The National Forecast
“The news from the economy is bad,” writes UCLA Anderson Forecast Senior Economist David Shulman
in an essay entitled, “The Balance Sheet Recession.” “The recession we had previously hoped to
avoid is now with us in full gale force.” The UCLA Anderson Forecast now expects that real Growth
Domestic Product (GDP) will decline 4.1% in the current quarter, followed by respective declines of
3.4% and 0.8% in the first two quarters of 2009. In addition, the unemployment rate is forecast to
rise from October 2008’s 6.5% to 8.5% by late 2009/early 2010. Associated with the rising unemployment
rate will be the loss of two million jobs over the next 12 months.
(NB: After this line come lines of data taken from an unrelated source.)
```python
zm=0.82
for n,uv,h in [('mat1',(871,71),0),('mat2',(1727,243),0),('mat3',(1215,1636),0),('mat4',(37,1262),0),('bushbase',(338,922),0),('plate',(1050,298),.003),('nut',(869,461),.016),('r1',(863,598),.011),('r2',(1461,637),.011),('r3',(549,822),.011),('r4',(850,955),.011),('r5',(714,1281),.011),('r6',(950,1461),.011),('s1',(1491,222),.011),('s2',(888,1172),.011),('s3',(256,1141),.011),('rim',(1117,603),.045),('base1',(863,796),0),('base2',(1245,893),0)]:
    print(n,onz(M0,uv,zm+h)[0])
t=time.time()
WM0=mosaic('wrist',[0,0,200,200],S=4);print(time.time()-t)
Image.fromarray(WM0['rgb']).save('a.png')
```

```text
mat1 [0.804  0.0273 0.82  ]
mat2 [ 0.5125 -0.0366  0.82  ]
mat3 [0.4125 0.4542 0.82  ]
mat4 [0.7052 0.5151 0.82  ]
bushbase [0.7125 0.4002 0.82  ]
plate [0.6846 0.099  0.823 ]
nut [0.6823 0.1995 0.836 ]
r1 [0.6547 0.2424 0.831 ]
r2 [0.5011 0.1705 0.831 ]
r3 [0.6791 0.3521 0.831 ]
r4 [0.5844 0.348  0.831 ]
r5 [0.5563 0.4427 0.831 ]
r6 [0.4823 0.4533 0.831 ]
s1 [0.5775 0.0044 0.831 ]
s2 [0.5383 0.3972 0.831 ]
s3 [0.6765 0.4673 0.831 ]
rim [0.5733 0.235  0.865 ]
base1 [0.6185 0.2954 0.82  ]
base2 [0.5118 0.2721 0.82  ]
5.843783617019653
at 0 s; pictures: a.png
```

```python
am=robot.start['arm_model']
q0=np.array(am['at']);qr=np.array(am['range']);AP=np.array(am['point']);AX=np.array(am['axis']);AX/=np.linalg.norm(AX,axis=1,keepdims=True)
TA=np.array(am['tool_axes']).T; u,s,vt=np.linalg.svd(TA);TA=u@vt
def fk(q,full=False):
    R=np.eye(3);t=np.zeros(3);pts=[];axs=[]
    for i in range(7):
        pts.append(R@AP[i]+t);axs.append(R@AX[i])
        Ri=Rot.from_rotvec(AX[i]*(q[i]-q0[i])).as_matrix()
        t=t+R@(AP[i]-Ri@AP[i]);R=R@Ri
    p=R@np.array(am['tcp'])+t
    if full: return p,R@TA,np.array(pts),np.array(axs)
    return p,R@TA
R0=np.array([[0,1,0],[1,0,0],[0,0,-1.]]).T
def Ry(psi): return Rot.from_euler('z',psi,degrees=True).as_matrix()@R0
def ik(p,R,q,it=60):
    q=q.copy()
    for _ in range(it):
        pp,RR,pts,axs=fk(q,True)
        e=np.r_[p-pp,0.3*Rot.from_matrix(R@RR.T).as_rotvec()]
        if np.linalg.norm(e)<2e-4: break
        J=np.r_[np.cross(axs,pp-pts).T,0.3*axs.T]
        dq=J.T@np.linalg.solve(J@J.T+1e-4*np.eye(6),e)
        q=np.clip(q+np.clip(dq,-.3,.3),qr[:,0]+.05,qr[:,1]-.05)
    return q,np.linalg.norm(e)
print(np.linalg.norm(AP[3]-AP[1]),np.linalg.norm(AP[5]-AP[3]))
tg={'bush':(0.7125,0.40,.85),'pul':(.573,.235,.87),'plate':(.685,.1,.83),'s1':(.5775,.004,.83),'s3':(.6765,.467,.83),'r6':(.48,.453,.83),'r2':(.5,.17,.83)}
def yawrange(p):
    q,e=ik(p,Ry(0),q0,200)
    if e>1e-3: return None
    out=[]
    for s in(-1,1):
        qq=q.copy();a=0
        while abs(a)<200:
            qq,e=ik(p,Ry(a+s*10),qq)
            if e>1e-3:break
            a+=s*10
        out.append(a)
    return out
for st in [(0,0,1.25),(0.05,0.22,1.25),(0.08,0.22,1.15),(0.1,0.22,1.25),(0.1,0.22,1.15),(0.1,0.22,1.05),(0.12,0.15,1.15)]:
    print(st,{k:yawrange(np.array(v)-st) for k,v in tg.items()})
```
The forecast laid the blame for what it’s calling a “nasty recession” on the financial crisis of
2007-2008, noting that the economic circumstances underlying current conditions differed significantly
from past recessions. The research center also notes that the “global economy is in its first
synchronized recession since the early 1990s,” as Europe and Japan are also in recession while China
and India are suffering growth slowdowns (which, in turn, negatively impact U.S. exports).
The California Forecast
California will join the nation in its recession, though its impact will be felt differently across
the state. UCLA Anderson Senior Economist Jerry Nickelsburg writes that the “Inland Empire, Orange
County, the East Bay and Central Valley will be hit hardest as the recession provides a double whammy
with a generalized downturn in demand and a postponement of a recovery in residential construction.”
Coastal regions will be impacted by declining imports coming through California ports, while the global
recession weakens demand for manufactured California exports.
The outlook for California calls for a very weak first three quarters of 2009, with the glimmer of a
recovery in the fourth quarter. A key to look for will be a recovery in the rest of the country and in
Asia, which will create demand for California goods and services. Unemployment is expected to contract
by -0.7% in 2008 and -1.4% in 2009, before growing at a more-than-modest 0.3% in 2010. The unemployment
rate is forecast to rise as high as 8.7% next year and remain at that level through 2010.